Quais são as preferências para as regiões do cateter?

-Radial (Imprecisa em situações de vasoconstrição extrema);
-Femoral.

Uma dica!

O valor da PAM (Pressão Arterial Média) não precisa necessariamente ter um cateter em radial ou femural para obter o resultado médio. Você pode usar seguinte fórmula:

PAM = PAS + (PAD x 2)
                        3

PAM = pressão arterial média
PAS= pressão arterial sistólica
PAD=pressão arterial diastolica

Quais são os valores normais da PAM?

Os valores normais da PAM variam de 75 a 105 mmHg.

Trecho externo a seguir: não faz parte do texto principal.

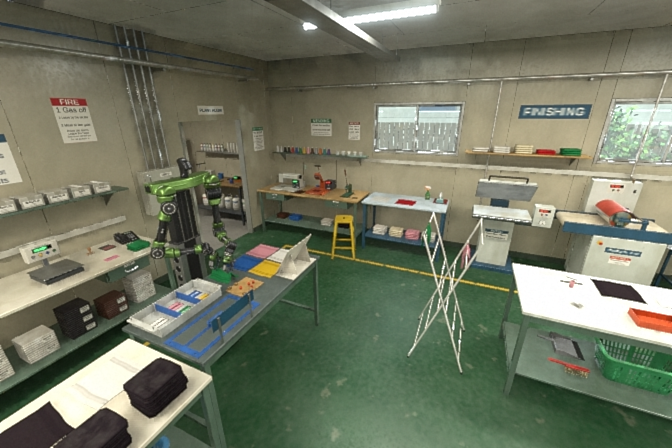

Quais são as indicações para este tipo de procedimento?

  • Cirurgia cardiopulmonar;
  • Grandes cirurgias vasculares, torácicas, abdominais ou neurológicas;
  • Instabilidade hemodinâmica;
  • Uso de drogas vasoativas;
  • Uso de monitorização da pressão intracraniana;
  • Emergência hipertensiva associada à dissecção de aorta ou AVC;
  • Necessidade de gasometria arterial mais que três vezes ao dia;
  • Controle rigoroso da pressão arterial para conduta clínica.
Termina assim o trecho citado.